Source : CERF, CNEBMN, 2022.
Les TGNS ont un aspect souvent plus hétérogène, avec volontiers des portions kystiques (tératomes), des portions hyperechogènes (hémorragies), des portions nécrotiques.
Le scanner thoraco-abdomino-pelvien recherche en particulier des métastases pulmonaires et des adénopathies. Ces dernières se traduisent par une ou plusieurs masses ganglionnaires le plus souvent homogènes (de plus de 1 cm de petit axe) autour des gros vaisseaux rétropéritonéaux, premiers relais ganglionnaires (figure 32.2).

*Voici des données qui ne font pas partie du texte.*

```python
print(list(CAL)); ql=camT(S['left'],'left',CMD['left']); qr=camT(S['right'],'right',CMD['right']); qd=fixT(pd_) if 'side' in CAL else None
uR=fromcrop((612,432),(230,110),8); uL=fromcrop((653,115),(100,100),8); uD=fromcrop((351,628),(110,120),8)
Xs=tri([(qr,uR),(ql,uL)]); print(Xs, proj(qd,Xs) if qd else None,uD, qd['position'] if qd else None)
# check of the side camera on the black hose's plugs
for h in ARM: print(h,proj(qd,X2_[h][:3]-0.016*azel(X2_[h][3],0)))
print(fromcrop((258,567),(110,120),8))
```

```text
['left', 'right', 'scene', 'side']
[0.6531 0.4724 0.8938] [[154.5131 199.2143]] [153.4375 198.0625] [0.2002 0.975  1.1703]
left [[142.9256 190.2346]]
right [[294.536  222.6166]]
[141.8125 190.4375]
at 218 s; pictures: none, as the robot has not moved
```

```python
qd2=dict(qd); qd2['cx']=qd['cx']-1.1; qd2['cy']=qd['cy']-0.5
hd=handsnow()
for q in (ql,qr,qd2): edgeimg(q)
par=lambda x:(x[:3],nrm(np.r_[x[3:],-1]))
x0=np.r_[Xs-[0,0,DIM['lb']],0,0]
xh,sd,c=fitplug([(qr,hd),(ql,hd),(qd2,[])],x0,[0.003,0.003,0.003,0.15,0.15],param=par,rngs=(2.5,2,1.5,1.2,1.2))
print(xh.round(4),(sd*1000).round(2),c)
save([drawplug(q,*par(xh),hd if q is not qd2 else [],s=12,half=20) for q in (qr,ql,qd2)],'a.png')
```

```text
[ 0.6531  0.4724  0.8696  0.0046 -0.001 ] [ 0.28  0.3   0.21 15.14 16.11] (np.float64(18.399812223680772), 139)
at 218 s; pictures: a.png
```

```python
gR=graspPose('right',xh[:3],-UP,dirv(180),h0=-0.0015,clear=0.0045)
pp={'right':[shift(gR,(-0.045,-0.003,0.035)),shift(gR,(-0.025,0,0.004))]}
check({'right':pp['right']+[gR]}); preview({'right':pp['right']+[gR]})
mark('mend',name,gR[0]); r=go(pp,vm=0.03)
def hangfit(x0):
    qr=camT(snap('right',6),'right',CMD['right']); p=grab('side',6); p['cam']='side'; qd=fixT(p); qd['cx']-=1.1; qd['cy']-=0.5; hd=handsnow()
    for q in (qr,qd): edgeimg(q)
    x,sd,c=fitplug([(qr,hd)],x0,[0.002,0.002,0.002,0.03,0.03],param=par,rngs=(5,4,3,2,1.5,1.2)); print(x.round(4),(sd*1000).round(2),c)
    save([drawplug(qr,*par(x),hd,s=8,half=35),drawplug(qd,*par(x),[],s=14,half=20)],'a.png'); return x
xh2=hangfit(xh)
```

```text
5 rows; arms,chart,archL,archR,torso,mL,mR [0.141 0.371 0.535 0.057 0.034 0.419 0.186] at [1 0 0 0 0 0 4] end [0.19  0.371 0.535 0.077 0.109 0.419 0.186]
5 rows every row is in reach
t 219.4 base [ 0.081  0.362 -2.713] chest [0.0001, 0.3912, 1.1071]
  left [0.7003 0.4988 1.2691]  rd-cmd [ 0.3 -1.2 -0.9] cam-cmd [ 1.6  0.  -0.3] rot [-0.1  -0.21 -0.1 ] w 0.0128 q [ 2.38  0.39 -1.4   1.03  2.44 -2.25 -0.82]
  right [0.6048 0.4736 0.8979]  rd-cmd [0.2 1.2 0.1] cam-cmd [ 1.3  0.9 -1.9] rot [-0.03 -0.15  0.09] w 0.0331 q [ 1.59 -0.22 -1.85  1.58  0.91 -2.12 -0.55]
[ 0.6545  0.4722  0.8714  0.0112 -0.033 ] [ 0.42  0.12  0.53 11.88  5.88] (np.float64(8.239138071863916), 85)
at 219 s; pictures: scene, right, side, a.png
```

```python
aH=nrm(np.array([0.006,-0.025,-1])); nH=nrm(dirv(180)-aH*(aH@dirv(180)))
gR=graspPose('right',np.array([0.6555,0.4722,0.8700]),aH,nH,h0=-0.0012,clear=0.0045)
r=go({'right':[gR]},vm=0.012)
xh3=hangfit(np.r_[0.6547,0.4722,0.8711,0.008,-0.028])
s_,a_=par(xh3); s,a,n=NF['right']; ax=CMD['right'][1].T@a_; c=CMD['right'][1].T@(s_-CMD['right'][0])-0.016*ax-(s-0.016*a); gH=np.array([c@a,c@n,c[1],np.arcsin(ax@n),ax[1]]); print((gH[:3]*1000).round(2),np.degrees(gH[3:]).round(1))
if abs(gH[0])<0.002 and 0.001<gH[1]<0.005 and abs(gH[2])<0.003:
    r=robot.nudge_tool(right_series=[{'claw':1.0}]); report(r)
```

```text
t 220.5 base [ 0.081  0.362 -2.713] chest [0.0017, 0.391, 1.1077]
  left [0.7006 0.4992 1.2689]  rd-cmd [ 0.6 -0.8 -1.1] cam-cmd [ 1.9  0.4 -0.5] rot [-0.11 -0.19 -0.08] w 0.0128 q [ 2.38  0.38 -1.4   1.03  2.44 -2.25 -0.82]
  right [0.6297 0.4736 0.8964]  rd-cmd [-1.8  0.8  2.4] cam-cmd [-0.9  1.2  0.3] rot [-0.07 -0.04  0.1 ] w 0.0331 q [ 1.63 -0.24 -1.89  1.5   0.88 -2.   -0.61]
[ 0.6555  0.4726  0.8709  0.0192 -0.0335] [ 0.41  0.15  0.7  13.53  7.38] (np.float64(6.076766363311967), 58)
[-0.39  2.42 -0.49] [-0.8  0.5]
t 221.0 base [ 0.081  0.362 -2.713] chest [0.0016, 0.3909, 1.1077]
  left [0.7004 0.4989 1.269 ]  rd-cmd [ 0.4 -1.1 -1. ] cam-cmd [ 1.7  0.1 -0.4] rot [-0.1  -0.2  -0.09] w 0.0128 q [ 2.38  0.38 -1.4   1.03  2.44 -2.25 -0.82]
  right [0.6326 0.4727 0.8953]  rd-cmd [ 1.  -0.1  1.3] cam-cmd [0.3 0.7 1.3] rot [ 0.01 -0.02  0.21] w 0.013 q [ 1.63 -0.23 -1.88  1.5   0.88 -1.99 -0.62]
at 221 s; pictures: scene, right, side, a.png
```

Fig. 32.2 TDM après injection de produit de contraste iodé : multiples adénopathies rétropéritonéales (têtes de flèches).
Source : CERF, CNEBMN, 2022.
Points clés
- L’échographie scrotale bilatérale est l’examen clé du diagnostic radiologique avec une sensibilité voisine de 100 %.
- Le scanner thoraco-abdomino-pelvien intervient dans le bilan d’extension, notamment à la recherche d’adénopathies secondaires et de métastases pulmonaires ainsi qu’au cours du suivi.
- La TEP-TDM au 18FDG permet d’apprécier la fixation post-chimiothérapie des masses résiduelles, en cas de tumeur germinale séminomateuse métastatique.